Daar moeten we ook eerlijk over zijn naar de bevolking. We moeten niet, zoals de afgelopen jaren door uw voorganger is gedaan, met een hoop poeha even gaan vertellen hoe het zit zonder dat dat wetenschappelijk goed onderbouwd is en zonder dat dat wordt herzien als de feiten veranderen. Zoals het gezegde gaat: if the facts change, I'll change my opinion. Dat is bij corona natuurlijk toch niet helemaal goed gebeurd. Men is — dat geldt zeker voor de voorgaande minister — een beetje met een tunnelvisie met de bestaande trajecten blijven doorgaan, ook als de inzichten soms veranderden. Er is natuurlijk veel polarisatie ontstaan in die jaren. Daar hebben we nog steeds mee te maken. Wij denken dat transparantie van cruciaal belang is om het vertrouwen te herwinnen en om de polarisatie voor zover mogelijk in ieder geval wat te verminderen. Ik denk niet dat het heel snel weg is, maar we moeten wel daaraan gaan werken en de onrust die de voorgaande minister heeft aangericht tot bedaren zien te brengen. Daarom dienen wij de volgende motie in.

De voorzitter:

Door de leden Otten en De Vries wordt de volgende motie voorgesteld:

De Kamer,

gehoord de beraadslaging,

overwegende dat transparantie van cruciaal belang is in overheidsoptreden rondom pandemische paraatheid en een belangrijke rol kan spelen bij het terugdringen van de maatschappelijke polarisatie;

constaterende dat het ministerie van VWS een grote achterstand heeft in de afhandeling van verzoeken gedaan op basis van de Wet open overheid en de Wet openbaarheid van bestuur, en inmiddels substantiële dwangsommen verschuldigd zijn als gevolg van rechterlijke vonnissen ten aanzien van Wob- en Woo-verzoeken die tot op heden nog niet uitgevoerd zijn;

verzoekt de regering voortvarend additionele adequate maatregelen te nemen zodat het ministerie van VWS deze achterstand kan wegwerken en zo snel mogelijk aan de wettelijke verplichtingen voldoet,

en gaat over tot de orde van de dag.

Naar mij blijkt, wordt de indiening ervan voldoende ondersteund.

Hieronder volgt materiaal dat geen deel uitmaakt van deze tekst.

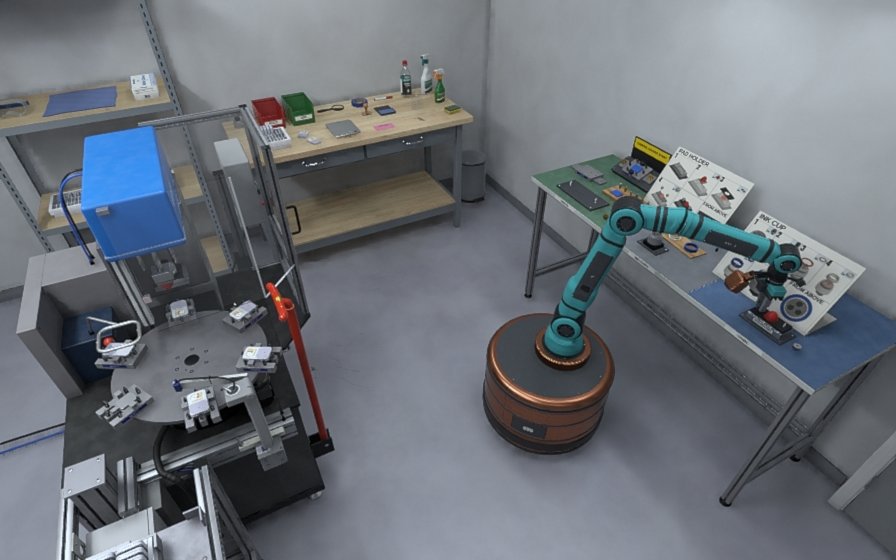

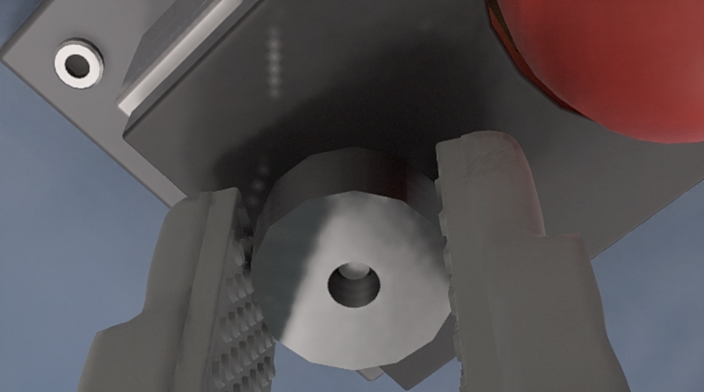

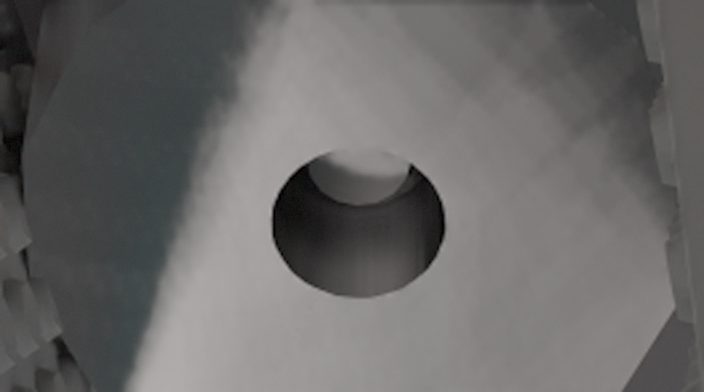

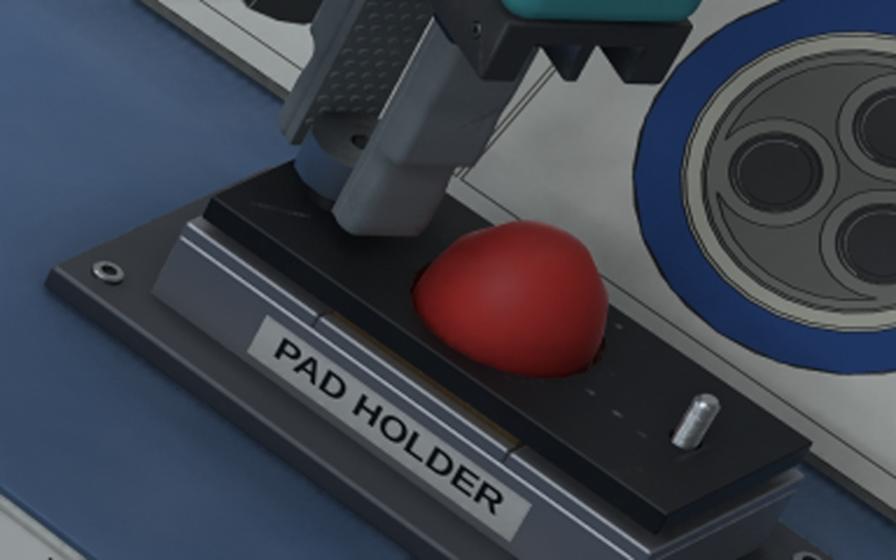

Zij krijgt letter Q (36194).

De heer Otten (Fractie-Otten):

De Wet openbaarheid van bestuur is trouwens de voorganger van de Wet open overheid.

Voorzitter. Zoals we hebben aangegeven, komt deze Wet publieke gezondheid, die in feite een knip-en-plakversie is van de Tijdelijke wet maatregelen covid-19, wat ons betreft te vroeg. Eerst moet er een grondige evaluatie van de corona-aanpak plaatsvinden. Dit is het paard achter de wagen spannen. Daarom zal onze fractie ook tegen deze wet stemmen. Als deze Kamer toch nog besluit over deze wet te stemmen in deze samenstelling, dan verzoeken wij ook — ik heb het al eerder gezegd — om een hoofdelijke stemming.

Tot zover, voorzitter.

De voorzitter:

Dank u wel, meneer Otten. Dan is het woord aan de heer Dessing namens Forum voor Democratie.